Les symptômes du syndrome dont est atteinte Céline Dion sont gérables

Jean-Benoit Legault, La Presse Canadienne
Les symptômes du syndrome dont est atteinte Céline Dion sont gérables

MONTRÉAL — Environ une personne sur un million souffre du syndrome dont Céline Dion a annoncé jeudi matin être atteinte, mais il est possible de gérer les symptômes de la maladie pour offrir au patient une qualité de vie relativement normale.

Approximativement les deux tiers des patients sont des femmes, selon le site Orpha.net, qui fait office de référence sur les maladies orphelines en ligne.

Le syndrome de la personne raide, ou syndrome de Moersch-Woltman, est une maladie auto-immune qui voit le système immunitaire du patient causer une dysfonction des interneurones dans la moelle épinière, a expliqué le docteur Stéphan Botez, qui est neurologue au CHUM.

Ces interneurones, a-t-il précisé, permettent de coordonner l’activité des muscles, par exemple en fléchissant le biceps tout en empêchant le triceps de se contracter quand on veut plier l’avant-bras.

«Si ces interneurones ne fonctionnent pas bien, vos deux muscles vont se contracter en même temps, ce qui va entraîner des douleurs, une raideur et aussi une perte de fonction», a-t-il dit.

Rappelons simplement qu’on entend dire depuis un bon moment que la chanteuse de 54 ans est atteinte de spasmes musculaires qui la forcent à interrompre ses activités professionnelles.

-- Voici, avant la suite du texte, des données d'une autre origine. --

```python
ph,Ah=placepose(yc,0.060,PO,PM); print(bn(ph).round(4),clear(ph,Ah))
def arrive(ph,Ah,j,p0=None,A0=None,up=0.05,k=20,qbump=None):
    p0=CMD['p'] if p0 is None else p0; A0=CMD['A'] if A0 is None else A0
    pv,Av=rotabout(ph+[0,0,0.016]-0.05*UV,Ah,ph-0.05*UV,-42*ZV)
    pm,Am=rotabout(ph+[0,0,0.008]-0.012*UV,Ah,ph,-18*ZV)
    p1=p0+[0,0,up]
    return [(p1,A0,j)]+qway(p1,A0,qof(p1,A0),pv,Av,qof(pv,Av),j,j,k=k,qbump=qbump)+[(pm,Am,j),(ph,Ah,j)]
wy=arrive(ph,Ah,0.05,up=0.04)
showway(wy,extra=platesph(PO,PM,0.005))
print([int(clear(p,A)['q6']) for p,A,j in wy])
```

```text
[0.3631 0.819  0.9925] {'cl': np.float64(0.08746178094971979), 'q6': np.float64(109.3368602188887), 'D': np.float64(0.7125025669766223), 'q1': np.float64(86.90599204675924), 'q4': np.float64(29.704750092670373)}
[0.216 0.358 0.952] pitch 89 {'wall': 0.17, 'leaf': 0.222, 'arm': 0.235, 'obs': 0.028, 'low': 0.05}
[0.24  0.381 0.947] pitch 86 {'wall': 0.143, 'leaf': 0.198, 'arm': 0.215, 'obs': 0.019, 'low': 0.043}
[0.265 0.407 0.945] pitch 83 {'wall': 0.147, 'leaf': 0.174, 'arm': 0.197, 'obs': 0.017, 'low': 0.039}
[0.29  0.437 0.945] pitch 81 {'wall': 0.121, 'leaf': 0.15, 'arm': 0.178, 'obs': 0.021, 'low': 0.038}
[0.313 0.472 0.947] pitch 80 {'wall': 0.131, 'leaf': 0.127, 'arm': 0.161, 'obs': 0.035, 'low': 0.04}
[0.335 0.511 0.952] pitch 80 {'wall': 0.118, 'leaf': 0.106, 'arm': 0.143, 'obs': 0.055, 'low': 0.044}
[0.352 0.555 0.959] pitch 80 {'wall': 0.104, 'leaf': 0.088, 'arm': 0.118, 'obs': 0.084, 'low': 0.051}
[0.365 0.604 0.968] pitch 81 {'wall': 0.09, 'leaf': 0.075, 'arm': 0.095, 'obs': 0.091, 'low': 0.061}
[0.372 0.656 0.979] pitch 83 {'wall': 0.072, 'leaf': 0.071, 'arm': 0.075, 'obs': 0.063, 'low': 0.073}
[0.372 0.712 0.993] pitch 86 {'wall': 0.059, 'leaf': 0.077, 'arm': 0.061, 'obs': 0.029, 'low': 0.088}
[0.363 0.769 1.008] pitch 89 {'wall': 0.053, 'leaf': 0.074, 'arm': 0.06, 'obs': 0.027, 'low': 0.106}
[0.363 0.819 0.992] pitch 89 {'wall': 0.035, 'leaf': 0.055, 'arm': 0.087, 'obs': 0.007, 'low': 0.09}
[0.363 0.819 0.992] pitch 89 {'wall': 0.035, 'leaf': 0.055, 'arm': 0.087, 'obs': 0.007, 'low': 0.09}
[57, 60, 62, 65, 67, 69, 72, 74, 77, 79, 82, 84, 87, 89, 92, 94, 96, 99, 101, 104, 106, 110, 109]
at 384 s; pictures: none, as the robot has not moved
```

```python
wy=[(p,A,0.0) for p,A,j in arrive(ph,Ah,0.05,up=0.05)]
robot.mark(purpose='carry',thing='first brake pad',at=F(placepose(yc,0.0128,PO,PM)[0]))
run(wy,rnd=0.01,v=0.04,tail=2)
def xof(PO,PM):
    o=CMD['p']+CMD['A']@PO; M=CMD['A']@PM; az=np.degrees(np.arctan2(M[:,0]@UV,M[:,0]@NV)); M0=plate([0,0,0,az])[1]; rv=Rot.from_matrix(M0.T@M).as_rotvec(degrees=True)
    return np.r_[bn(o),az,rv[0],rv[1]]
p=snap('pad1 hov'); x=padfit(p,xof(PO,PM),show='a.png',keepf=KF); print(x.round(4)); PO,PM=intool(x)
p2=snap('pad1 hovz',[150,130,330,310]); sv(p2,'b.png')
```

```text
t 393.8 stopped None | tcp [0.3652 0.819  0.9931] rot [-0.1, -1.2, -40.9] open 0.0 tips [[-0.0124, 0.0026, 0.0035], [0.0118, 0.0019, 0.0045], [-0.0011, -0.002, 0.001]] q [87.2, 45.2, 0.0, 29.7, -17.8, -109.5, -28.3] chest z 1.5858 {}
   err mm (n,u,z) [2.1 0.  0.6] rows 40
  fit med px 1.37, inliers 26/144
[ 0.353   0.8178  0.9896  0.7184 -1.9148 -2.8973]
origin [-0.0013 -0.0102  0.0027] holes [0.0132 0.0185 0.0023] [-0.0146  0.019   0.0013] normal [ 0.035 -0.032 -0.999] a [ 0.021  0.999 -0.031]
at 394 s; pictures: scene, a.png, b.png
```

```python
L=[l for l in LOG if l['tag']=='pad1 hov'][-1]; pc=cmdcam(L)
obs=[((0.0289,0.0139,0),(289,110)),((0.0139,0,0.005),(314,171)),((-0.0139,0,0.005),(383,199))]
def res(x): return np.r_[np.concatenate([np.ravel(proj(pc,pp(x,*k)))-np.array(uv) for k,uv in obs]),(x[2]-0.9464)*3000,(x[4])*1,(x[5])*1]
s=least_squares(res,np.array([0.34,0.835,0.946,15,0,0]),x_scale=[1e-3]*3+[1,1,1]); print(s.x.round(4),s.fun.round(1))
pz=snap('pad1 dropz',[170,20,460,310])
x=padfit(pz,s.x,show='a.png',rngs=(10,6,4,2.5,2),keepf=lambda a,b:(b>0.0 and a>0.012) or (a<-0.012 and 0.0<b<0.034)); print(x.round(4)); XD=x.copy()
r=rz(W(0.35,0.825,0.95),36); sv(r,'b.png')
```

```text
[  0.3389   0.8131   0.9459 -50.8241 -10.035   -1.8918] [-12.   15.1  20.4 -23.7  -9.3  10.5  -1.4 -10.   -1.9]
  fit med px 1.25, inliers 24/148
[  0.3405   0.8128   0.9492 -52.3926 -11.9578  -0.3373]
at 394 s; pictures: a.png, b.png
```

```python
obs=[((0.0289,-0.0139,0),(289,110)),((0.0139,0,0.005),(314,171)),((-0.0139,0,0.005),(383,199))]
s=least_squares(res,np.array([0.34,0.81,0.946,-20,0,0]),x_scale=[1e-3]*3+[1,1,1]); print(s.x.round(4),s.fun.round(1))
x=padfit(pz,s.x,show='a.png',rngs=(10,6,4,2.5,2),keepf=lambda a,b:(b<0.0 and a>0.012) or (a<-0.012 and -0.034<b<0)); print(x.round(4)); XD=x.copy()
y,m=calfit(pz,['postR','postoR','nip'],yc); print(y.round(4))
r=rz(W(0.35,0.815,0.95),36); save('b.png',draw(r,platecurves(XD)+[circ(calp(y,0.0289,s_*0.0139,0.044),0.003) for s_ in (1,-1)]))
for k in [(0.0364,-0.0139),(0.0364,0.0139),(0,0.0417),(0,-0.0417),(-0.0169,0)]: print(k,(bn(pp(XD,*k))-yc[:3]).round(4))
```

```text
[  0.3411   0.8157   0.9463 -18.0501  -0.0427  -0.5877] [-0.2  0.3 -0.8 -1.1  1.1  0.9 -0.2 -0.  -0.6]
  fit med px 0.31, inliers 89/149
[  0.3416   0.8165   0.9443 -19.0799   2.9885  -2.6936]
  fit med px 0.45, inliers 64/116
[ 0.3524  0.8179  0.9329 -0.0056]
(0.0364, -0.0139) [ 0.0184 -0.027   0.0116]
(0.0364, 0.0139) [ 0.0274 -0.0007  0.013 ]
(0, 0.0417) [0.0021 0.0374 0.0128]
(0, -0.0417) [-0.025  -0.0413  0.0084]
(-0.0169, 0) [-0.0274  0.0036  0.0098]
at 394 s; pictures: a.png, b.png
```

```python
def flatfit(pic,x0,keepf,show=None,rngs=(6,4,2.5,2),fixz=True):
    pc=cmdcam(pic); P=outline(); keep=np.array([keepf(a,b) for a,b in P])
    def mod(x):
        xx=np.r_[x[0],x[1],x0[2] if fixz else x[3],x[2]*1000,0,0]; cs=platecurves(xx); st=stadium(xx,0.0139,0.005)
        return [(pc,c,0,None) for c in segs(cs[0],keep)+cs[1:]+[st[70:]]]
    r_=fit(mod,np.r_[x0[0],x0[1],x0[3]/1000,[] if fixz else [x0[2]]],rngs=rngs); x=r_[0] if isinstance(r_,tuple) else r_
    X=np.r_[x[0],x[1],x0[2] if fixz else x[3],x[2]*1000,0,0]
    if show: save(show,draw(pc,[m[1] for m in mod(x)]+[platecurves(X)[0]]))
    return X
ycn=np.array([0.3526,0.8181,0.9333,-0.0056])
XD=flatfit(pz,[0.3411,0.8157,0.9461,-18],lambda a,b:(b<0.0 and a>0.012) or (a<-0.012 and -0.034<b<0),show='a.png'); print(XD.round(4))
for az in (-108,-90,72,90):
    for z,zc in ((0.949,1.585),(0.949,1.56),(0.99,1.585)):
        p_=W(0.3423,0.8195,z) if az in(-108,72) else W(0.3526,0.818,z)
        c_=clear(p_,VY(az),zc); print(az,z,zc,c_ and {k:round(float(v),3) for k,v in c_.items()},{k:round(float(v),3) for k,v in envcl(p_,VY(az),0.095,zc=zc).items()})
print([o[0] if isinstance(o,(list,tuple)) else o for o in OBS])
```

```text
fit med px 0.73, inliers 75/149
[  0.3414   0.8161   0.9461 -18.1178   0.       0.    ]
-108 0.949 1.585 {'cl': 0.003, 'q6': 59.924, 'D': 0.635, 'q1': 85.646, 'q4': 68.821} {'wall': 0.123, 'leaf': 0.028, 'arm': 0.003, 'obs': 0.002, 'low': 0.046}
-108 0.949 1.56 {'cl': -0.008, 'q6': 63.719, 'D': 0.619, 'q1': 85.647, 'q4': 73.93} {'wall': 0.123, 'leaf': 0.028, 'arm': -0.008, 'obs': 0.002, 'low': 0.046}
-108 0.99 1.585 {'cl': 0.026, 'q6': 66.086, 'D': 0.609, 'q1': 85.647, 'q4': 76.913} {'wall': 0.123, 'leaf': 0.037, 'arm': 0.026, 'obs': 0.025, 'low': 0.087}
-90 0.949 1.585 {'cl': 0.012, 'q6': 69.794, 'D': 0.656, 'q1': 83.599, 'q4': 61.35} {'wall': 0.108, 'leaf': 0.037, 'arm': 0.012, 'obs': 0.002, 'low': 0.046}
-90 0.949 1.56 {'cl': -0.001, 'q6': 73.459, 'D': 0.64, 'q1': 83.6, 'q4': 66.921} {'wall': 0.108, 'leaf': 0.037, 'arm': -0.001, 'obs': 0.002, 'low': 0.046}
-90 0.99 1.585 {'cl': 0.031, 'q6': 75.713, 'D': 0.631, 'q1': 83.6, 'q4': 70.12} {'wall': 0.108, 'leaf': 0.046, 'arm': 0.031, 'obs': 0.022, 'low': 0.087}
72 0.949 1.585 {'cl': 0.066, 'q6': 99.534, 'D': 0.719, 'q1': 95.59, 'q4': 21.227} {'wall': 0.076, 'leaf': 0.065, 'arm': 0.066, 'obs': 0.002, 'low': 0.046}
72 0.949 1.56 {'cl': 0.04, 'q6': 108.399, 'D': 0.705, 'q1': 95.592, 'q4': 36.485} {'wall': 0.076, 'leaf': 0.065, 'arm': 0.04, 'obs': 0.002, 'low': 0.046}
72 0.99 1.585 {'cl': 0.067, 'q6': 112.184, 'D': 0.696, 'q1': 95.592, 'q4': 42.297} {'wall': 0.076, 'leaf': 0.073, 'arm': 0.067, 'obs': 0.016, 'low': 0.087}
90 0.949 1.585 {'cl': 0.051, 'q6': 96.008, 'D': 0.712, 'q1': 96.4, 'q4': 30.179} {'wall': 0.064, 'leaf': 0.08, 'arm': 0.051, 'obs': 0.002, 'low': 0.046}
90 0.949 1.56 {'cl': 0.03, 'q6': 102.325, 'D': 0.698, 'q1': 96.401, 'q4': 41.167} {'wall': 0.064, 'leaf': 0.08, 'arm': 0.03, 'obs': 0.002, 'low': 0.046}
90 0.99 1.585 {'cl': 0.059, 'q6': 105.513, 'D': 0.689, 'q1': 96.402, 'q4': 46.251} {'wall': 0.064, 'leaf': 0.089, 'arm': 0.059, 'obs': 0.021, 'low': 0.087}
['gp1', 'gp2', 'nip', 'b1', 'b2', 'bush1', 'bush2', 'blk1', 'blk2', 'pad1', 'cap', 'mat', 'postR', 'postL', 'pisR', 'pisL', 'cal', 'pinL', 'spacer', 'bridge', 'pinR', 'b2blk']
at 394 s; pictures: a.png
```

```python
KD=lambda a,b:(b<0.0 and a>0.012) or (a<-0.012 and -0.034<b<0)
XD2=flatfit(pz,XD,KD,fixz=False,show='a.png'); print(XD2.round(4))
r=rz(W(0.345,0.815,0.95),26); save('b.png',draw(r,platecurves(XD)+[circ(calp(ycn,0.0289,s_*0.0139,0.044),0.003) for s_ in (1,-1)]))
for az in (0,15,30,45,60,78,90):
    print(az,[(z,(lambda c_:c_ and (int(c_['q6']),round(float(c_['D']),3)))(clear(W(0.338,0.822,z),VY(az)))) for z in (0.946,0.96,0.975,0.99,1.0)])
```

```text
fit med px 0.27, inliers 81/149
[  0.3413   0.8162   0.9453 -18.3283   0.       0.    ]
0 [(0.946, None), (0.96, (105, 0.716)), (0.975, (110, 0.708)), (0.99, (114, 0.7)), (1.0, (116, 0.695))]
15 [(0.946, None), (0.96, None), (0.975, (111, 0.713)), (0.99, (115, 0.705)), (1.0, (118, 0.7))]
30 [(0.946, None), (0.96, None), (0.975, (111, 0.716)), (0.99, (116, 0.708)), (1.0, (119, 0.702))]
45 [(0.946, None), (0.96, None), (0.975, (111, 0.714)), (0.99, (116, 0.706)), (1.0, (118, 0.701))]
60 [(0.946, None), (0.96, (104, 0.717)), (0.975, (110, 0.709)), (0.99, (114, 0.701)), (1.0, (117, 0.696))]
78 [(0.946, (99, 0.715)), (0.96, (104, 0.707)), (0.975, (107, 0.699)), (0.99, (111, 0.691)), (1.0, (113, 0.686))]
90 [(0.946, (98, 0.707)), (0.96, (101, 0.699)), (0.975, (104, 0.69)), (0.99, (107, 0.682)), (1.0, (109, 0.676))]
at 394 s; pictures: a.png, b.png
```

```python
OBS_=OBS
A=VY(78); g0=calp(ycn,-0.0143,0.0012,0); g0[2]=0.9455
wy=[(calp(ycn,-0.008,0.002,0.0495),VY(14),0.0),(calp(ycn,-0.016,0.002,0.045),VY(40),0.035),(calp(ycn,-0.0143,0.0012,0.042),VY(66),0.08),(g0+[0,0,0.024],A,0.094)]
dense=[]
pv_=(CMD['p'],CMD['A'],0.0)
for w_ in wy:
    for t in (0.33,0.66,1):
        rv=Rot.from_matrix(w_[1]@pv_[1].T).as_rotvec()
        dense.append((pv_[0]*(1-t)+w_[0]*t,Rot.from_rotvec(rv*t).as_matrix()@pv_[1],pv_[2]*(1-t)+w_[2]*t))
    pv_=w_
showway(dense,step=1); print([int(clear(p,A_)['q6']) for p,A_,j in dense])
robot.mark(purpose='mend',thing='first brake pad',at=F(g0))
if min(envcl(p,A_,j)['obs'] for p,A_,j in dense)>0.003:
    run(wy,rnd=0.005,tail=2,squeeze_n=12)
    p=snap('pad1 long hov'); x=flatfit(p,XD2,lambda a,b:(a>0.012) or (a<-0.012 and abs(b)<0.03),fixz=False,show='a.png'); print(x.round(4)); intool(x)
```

Le pic d’incidence de la maladie se situe autour de 45 ans, selon Orpha.net.

Le diagnostic peut être long à venir, a indiqué le docteur Botez, qui évoque un «parcours du combattant» pour le patient et décrit une maladie dont l’évolution peut être «sournoise».

«Il faut toujours prêter une oreille attentive aux symptômes des patients pour ne pas manquer le diagnostic, a dit le docteur Botez, qui a diagnostiqué un seul cas de syndrome de la personne raide en douze ans de pratique au CHUM. Le test qui va permettre d’arriver au diagnostic n’est pas un test qui est fait de routine.»

Comme les anomalies sont subtiles lors de l’examen neurologique, a-t-il ajouté, on verra souvent les patients consulter une succession de médecins et de spécialistes avant d’en arriver à un diagnostic.

Ce dernier surviendra souvent après un examen électromyographique, lorsque des aiguilles insérées dans les muscles viendront détecter un fonctionnement anormal, notamment des contractions. La quantité de certains anticorps en circulation dans l’organisme sera aussi un indice déterminant de la présence de la maladie.

Les premiers muscles à être touchés sont habituellement les muscles abdominaux, a dit le docteur Botez, puis la musculature paravertébrale. Le problème pourra ensuite se propager, sans que l’on comprenne pourquoi, aux muscles inférieurs et être à l’origine de chutes.

Le traitement de première ligne de la maladie consiste à administrer des médicaments pour aider les interneurones à jouer leur rôle plus efficacement. En cas d’échec, on peut aussi essayer de neutraliser les anticorps qui interfèrent avec les interneurones.

«Il n’y a pas vraiment de cure pour la maladie, mais on arrive généralement à bien traiter les symptômes, à les rendre tolérables ou à les garder sous contrôle», a dit le docteur Botez.

Les maladies autoimmunes touchent trois fois plus de femmes que d’hommes.